Not to early to start planning for Halloween 2018

Today may be All Saints Day, but why spend anytime thinking about all those saints, especially the martyrs, and the gruesome way they died? St. Sebastian with all those arrows sticking out of him. St. Dymphna, who’s father cut her head off because she wouldn’t marry him. St. Lawrence, roasted alive. (And crying out to the pagans killing him to “Turn me over, I’m done on this side.) So: no dwelling on saints today, my friends.

And don’t for even one moment think that buying candy corn on sale at CVS today counts as planning for next year. You know full well that, between now and then, you’ll gobble that candy corn down while watching a rerun on HGTV.

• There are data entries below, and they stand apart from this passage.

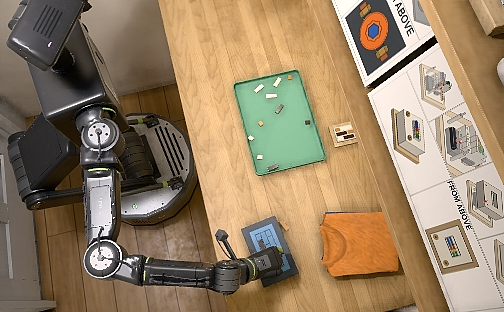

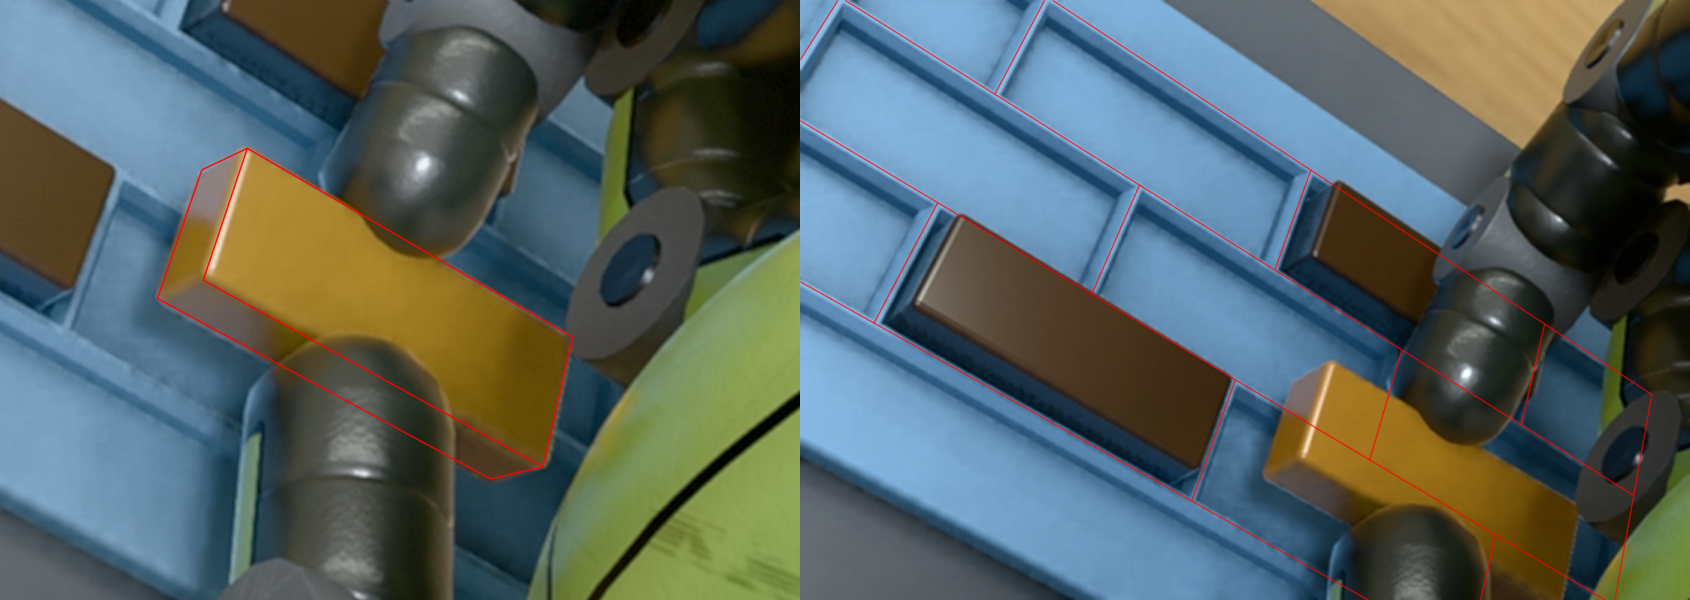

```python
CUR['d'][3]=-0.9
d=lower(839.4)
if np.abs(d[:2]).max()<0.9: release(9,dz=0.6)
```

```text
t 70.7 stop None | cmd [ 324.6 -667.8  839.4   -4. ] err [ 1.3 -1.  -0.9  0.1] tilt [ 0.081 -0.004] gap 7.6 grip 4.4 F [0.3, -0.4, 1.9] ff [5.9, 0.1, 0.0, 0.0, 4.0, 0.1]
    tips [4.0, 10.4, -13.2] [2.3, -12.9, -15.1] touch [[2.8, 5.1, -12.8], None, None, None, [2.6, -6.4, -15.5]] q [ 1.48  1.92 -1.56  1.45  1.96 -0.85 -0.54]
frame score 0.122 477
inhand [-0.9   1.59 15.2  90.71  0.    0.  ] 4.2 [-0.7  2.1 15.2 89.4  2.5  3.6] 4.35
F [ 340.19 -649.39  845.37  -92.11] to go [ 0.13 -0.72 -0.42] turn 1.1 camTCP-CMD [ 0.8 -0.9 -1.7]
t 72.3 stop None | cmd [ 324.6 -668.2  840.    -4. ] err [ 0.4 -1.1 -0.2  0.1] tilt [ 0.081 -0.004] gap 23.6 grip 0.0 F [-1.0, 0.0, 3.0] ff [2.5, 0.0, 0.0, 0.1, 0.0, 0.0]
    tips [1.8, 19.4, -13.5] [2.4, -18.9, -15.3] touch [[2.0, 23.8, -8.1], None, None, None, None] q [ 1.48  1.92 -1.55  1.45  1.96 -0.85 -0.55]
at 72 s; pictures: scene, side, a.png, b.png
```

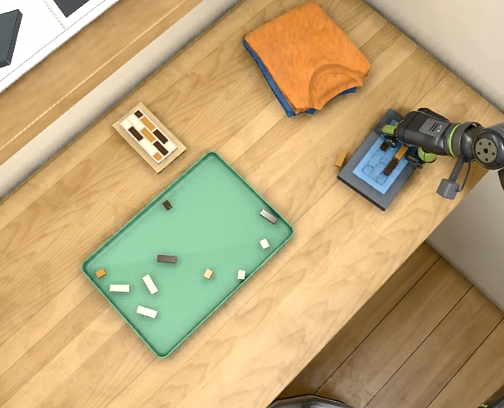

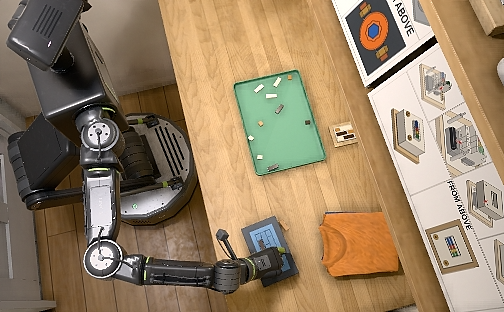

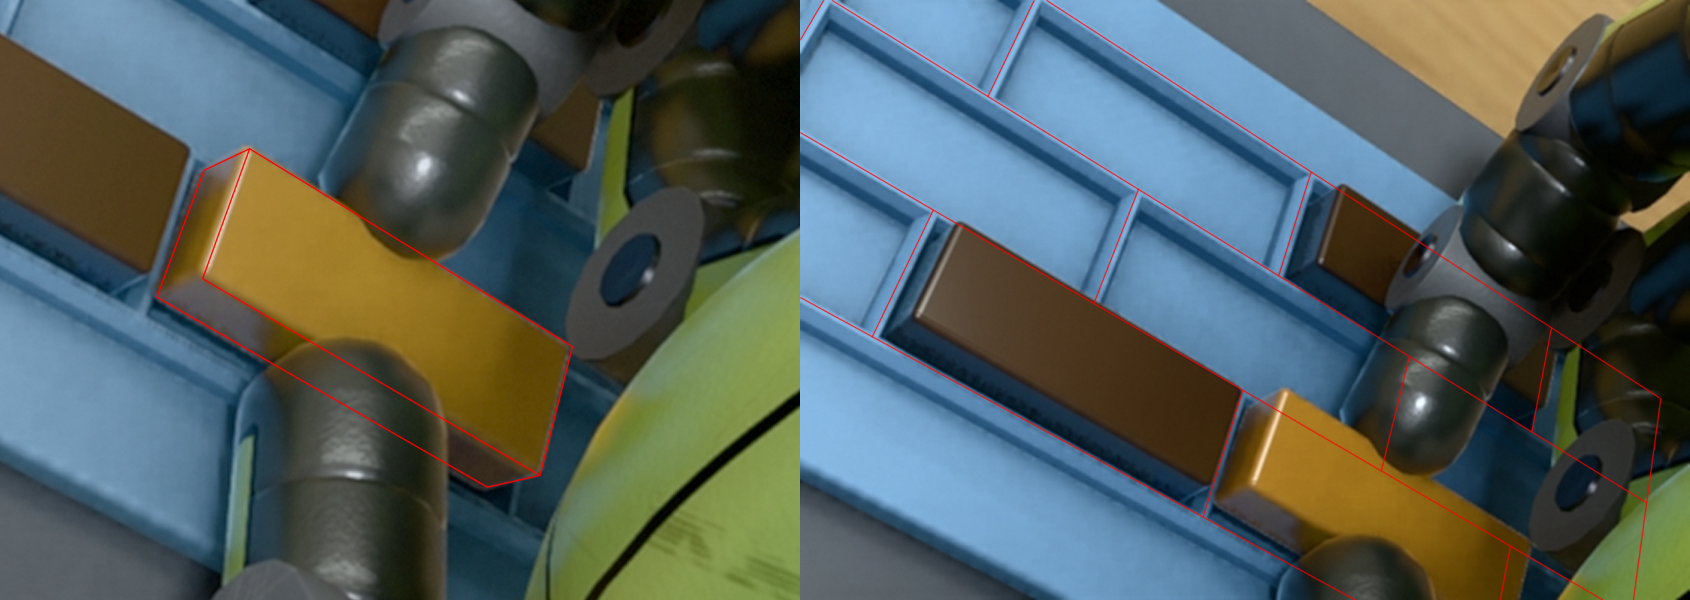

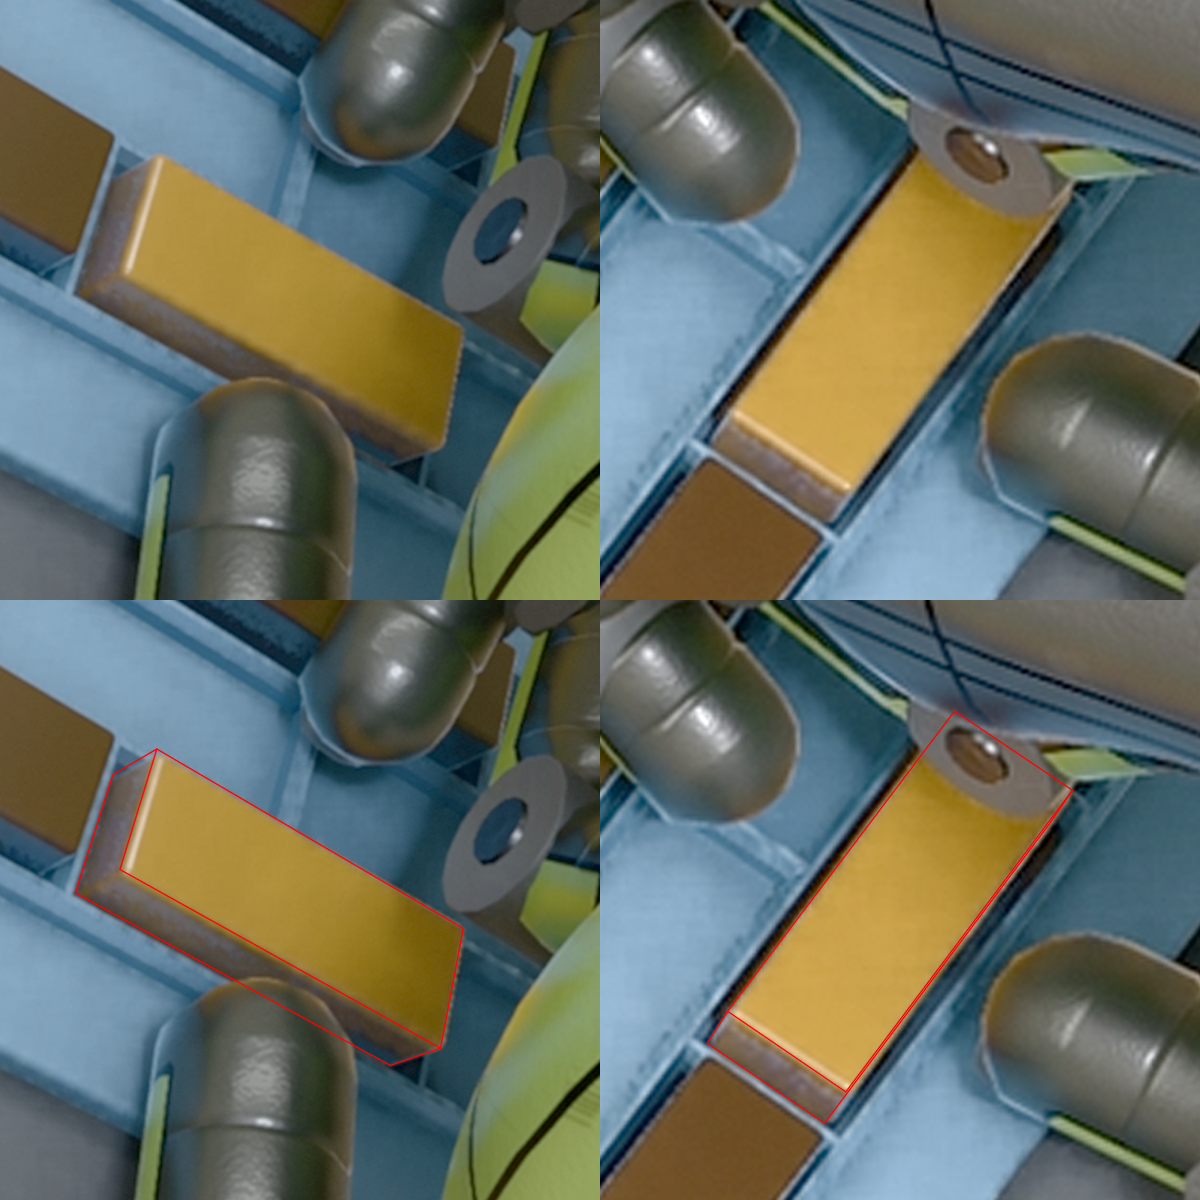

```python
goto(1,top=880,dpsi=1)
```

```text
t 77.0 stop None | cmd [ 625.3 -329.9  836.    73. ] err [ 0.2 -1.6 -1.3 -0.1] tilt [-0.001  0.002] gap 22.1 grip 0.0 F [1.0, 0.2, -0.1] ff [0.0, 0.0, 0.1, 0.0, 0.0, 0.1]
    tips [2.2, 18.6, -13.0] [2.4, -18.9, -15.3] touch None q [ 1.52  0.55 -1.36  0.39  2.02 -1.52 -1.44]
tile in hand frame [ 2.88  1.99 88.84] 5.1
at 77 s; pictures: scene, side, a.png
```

Anyway, what you do want to put in the back of your mind is that, come next year, you won’t have to do any of the heavy holiday lifting that attends Halloween now that it’s become a “thing.”
Alas, it’s a day late and a thousand or so dollars short, but I do want you to now that:
Halloween whisperers are earning as much as $125 an hour to shop for severed heads, advise clients on his-and-hers costumes, and spray bushes with spider webs. (Source: Boston Globe)
Advise clients on his and hers costumes? What???? There are actually people out there too unimaginative to think Fred and Wilma, or Jared and Ivanka? Salt & Pepper Shakers? Yin and Yang? Pasta and Red Sauce? Witch and Broomstick?

And if shopping for a severed head – I assume we’re talking fake heads here – is worth $125 an hour, I’m in the wrong business.
In Chestnut Hill, personal concierge Lisa Schreider spent hours scooping out 10 large pumpkins for a driveway display, a job that left her with a modern workplace injury: pumpkin elbow.
“The original goal was to have the [clients’] kids help, but they were not interested,” Schreider said, adding cheerfully: “I couldn’t use my right arm for two days afterwards.”
Am I the only one thinking that if the kids aren’t interested in scooping out pumpkin innards – and I really can’t blame them for not wanting to deal with that messy gloop – the remedy calls for fewer (or none, even) large pumpkins for the driveway display?
Halloween seems to be a busy season for Schreider.
One client needed a last-minute pirate’s hat, another realized she didn’t have enough candy.
Gee, when folks I know need a last-minute pirate’s hat, they run out and get one. (Party City? Walmart? Pirates ‘R Us?) Ditto for candy.

And, of course, if your kids, like those little Chestnut Hill-ers, don’t want to get their hands messy with pumpkin gloop and you let them get away with that, we all know that no one in the household is going to be satisfied with the rat-ass jack-o-lantern carving that most kids (and most adults, for that matter) are capable of. A couple of triangle eyes and a snaggle-toothed grin? Even if you can manage it, that’s just BO-RING.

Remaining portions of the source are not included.